On Wednesday, a San Diego-area church received a big win for religious freedom when the U.S. Court of Appeals for the 9th Circuit ruled that Skyline Church in La Mesa did indeed suffer harm when the state of California in August of 2014 issued letters mandating that church healthcare plans include coverage for elective abortions.

In the August 2014 letters, the California Department of Managed Health Care attacked existing religious accommodations for churches and nonprofits with sincerely held religious convictions against paying for abortions or abortion inducing drugs via the organization’s healthcare plans. The letters demanded that all organziations provide immediate coverage for abortion.

Skyline Church filed a law suit, Skyline Wesleyan Church v. California Department of Managed Health Care, but the district court denied the church’s request for relief. The church then appealed to the 9th Circuit.

“Churches should be free to follow their beliefs without unlawful, unjust government mandates,” said ADF Senior Counsel Jeremiah Galus, who argued before the 9th Circuit on behalf of the church. “The Department of Managed Health Care shouldn’t be forcing churches to pay for elective abortions. The agency has unconstitutionally targeted religious organizations, repeatedly collaborated with pro-abortion advocates, and failed to follow the appropriate administrative procedures to implement its abortion-coverage requirement. The 9th Circuit rightly recognized the harm that the state has inflicted on Skyline Church in subjecting it to this unprecedented mandate.”

The 9th Circuit Court of Appeals agreed with Galus. “We hold that Skyline has suffered an injury in fact,” the 9th Circuit wrote in its opinion. “Before the Letters were sent, Skyline had insurance that excluded abortion coverage in a way that was consistent with its religious beliefs. After the Letters were sent, Skyline did not have that coverage, and it has presented evidence that its new coverage violated its religious beliefs.

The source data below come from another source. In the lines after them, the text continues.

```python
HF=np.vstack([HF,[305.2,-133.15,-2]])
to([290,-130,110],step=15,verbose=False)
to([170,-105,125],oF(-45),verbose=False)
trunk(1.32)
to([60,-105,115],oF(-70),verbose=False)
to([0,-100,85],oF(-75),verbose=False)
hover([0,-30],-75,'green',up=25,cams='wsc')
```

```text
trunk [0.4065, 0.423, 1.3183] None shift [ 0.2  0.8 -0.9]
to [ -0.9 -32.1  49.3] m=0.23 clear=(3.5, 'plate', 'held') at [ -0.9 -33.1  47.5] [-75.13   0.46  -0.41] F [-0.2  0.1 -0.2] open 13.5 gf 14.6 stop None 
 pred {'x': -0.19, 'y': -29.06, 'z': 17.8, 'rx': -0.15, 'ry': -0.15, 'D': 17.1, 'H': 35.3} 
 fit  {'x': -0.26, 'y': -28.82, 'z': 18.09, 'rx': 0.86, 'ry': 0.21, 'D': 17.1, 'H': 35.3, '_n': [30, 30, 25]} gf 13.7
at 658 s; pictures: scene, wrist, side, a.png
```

There is nothing hypothetical about the situation.”

In January, the U.S. Department of Health and Human Services for Civil Rights agreed that the mandate from the California Department of Managed Health Care violated federal law. 

Like many other religious organizations, nonprofits, and churches, Skyline Church of La Mesa has a moral objection to offering contraceptives and abortion coverage to their employees. The state forcing them to do so despite the fact that doing so violates the church’s sincerely held religious beliefs is wrong, and is a violation of the Religious Freedom Restoration Act (RFRA).